In a few weeks Jasmine will mark an anniversary. I'm not sure it's one I want to celebrate but I need to mark it and remember it somehow. It reminds me how far that little girl has come, that a heart still beats and a beautiful soul is vibrantly present. At the beginning of March 2012, Jasmine became critically ill and was subsequently diagnosed with a brain tumour. Odds were on that this brain tumour would be benign. It wasn't. So Jasmine's journey began and she underwent surgeries and treatments for cancer - the journey continues. She's the bravest girl I know.
I have to get with that brave and put on my big girl pants tomorrow. As the world sleeps Jasmine and I will hit the highway at 5am and head to Children's Hospital. It's time for her follow up MRI scan and oncology appointments. We know the routine by now. She's had 4 or 5 a year since diagnosis. The passage of time doesn't make this easier. Should it? I somehow believe it should.
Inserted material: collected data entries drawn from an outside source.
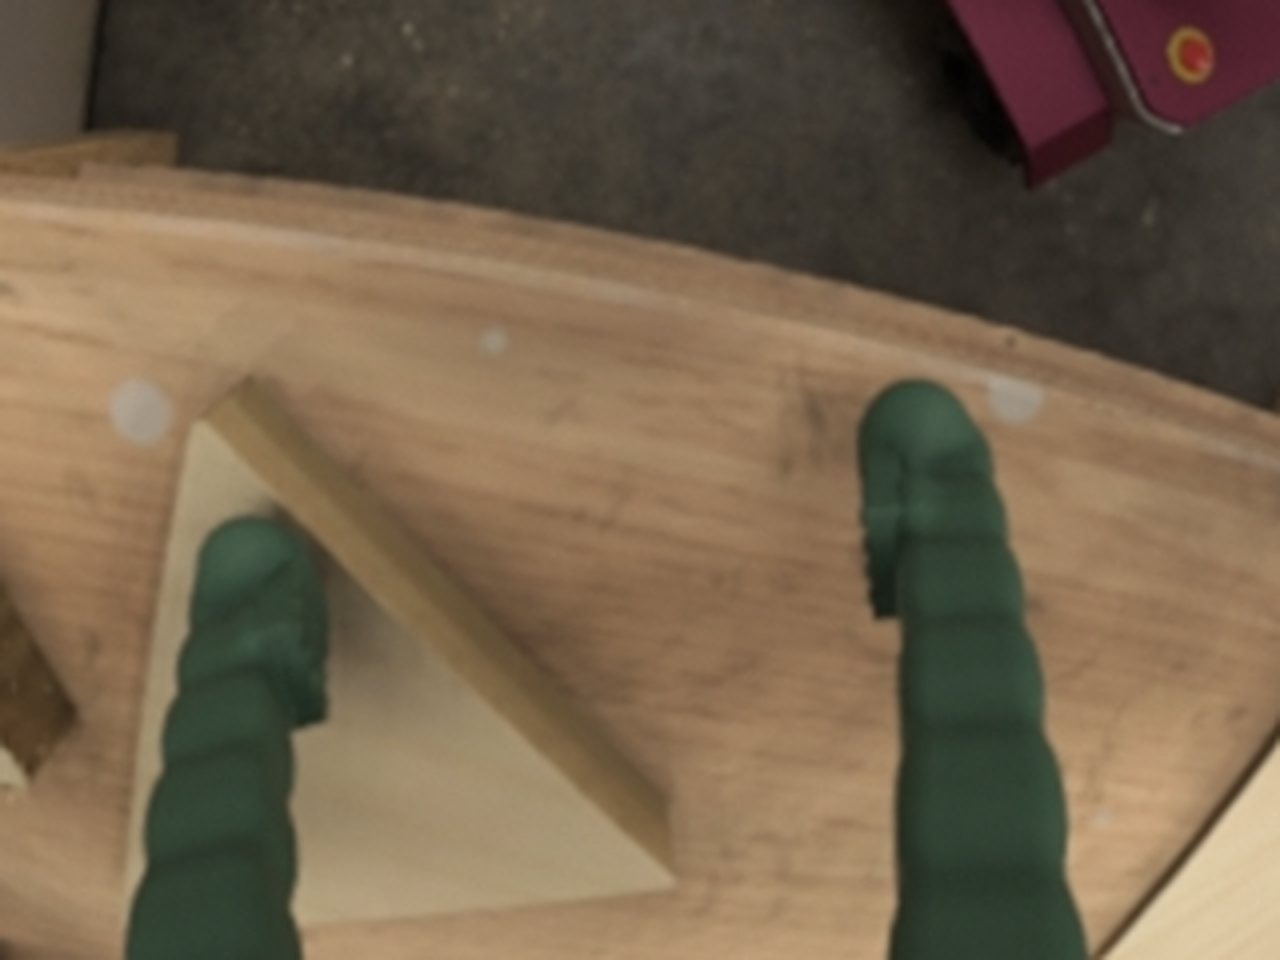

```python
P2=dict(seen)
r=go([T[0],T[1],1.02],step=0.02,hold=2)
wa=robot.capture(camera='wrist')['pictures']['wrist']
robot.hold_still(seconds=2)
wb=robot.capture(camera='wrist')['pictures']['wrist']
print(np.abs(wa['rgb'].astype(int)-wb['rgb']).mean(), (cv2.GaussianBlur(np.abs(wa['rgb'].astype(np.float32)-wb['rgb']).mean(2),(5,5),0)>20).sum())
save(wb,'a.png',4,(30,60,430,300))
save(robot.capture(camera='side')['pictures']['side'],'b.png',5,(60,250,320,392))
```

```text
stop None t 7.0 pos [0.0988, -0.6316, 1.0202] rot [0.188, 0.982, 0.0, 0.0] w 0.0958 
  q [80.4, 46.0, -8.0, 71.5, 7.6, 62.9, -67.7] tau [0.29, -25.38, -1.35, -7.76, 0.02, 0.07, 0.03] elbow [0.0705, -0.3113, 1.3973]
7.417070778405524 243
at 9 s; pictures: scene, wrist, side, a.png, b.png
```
That we should rest a little easier that she's doing so well, that she's getting back in to life, joining in going to friends' houses, learning violin, taking a dance class with friends this term. From the outside her life echoes all the other 7 year old girls in her class. I have to reconcile my thoughts to believing that on the inside her life echoes that of her peers too. That these hospital visits are just peppered throughout the year to make sure she's staying well and cancer free. Therein lies the problem. There's no getting round the in-your-face fact that our "routine" appointments aren't routine for all the kids in her class. It's not the regular scheduled dental check-up or eye appointment. It's the fake bravado we put on to take our babies to the jolly old day out at the Children's Hospital. Where the staff wear big smiles with their scooby-doo shirts, the walls have toys, painted cartoon characters and stars, and there are game stations enough to go round and tv's showing back-to-back treehouse. The parents pretend it's all just fine, and we nod and smile and say "fine" when asked how we are. But our nerves are stretched to a fine thread and our insides are a jumble of knots and we hold our breath, hoping, praying and hoping and praying some more that somehow God's grace will reveal that the scan will show absolutely nothing. Yep - those big girl pants most definitely a necessity. I breathe and think - Brave. My girl is brave. Be brave. Just be brave. I wish I could wear brave like an armour, so that the frights would all be deflected, but it's more just like a bullet proof vest.... if or when the shot comes, it might be deflected and you'll feel the punch; on the other hand, it might just miss the vest and hit home anyway.
Just before Christmas, cancer took a friend of my husbands, a wife and mom to two young boys, just after Christmas, another child in our support group. This week I talked to my own mum, on her own cancer journey, and just been told there is nothing more they can do for her. She'll be well looked after, of course, but sorry, our best efforts failed and she should crack on and make a list of things she wants to do and do them while she's feeling well enough. She's on the other side of the Atlantic and I have to get up each morning and put on my brave, accept there's no money to get on a plane again and go and spend time with my family there. The ache is something I never anticipated feeling. We chat on the phone and she asks how I am and says she's fine - BRAVE. And I want God to stop time, just for a while, so I can get away from I don't even know what. But have time to breathe in life, and love, and the people that matter to me.
I watched a show recently about climbing "the Chief" - it's a local massive granite mountain with sheer cliff faces. Tough to hike, really tough to climb and hadn't been done until the 60's and only with recent regularity from the 1980's. It showed a clip of one "brave" man free climbing part of it, no ropes or harness. And I watched from behind a cushion feeling stressed and afraid. I was kind of mad too to be honest! Taking that kind of risk is just plain unnecessary! And to dance with death that way, to take the risk, for the thrill - I just couldn't comprehend. Some people have cancer march right up to them and whisk them up on the dance floor for that waltz, side stepping death, whirling in to it, then away from it's brink only to swoop back down there again without the pleasure of being asked. I'm not a thrill seeker, I don't like surprises that much. And I challenge that free climber to come spend a day in a Children's oncology ward and see how precious life is, and learn a little more about being brave. Children shouldn't have a sense of their own mortality.
Do I want a life less ordinary? I've learned that the simple, everyday things are those to be thankful for. That a life full of ordinaries can never be ordinary because a life is a miracle, a gift - exactly as it is. I'll take ordinary every time thanks. So as my girl heads in to her MRI day, I'll be the one nodding, smiling, talking to another parent, hoping, praying, hoping and praying some more and faking that brave while the real heroes in children's sizes show me how it's done.